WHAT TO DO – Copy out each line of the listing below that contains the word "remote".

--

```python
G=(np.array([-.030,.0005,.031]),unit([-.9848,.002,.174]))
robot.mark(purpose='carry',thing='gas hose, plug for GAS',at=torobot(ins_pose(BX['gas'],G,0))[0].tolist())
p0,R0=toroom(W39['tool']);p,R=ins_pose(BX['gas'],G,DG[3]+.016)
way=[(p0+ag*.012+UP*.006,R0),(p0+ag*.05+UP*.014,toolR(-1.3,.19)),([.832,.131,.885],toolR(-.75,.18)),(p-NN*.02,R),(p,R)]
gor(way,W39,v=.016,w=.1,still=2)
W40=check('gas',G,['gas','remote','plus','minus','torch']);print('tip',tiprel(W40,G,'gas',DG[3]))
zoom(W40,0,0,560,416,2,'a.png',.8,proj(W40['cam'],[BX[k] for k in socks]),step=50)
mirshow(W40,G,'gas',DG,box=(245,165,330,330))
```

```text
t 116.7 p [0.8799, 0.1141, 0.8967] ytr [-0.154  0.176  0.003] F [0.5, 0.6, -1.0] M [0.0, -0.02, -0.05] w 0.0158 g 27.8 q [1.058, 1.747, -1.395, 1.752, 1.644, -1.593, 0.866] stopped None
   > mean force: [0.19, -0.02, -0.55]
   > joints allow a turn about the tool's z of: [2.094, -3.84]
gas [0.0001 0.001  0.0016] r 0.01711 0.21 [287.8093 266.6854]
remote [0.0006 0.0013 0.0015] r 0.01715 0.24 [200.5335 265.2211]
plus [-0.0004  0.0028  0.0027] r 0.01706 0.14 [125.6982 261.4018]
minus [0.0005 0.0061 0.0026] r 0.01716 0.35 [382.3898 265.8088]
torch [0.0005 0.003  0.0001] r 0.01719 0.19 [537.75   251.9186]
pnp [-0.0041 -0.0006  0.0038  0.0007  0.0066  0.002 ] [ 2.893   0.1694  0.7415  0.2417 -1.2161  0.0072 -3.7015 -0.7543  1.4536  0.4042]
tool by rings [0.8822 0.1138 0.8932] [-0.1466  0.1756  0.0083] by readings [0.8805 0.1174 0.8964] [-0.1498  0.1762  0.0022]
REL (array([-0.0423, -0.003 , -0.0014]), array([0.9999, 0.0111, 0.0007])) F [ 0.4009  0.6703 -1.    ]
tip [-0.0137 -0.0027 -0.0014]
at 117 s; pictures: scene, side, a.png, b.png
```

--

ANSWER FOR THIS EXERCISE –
W40=check('gas',G,['gas','remote','plus','minus','torch']);print('tip',tiprel(W40,G,'gas',DG[3]))
remote [0.0006 0.0013 0.0015] r 0.01715 0.24 [200.5335 265.2211]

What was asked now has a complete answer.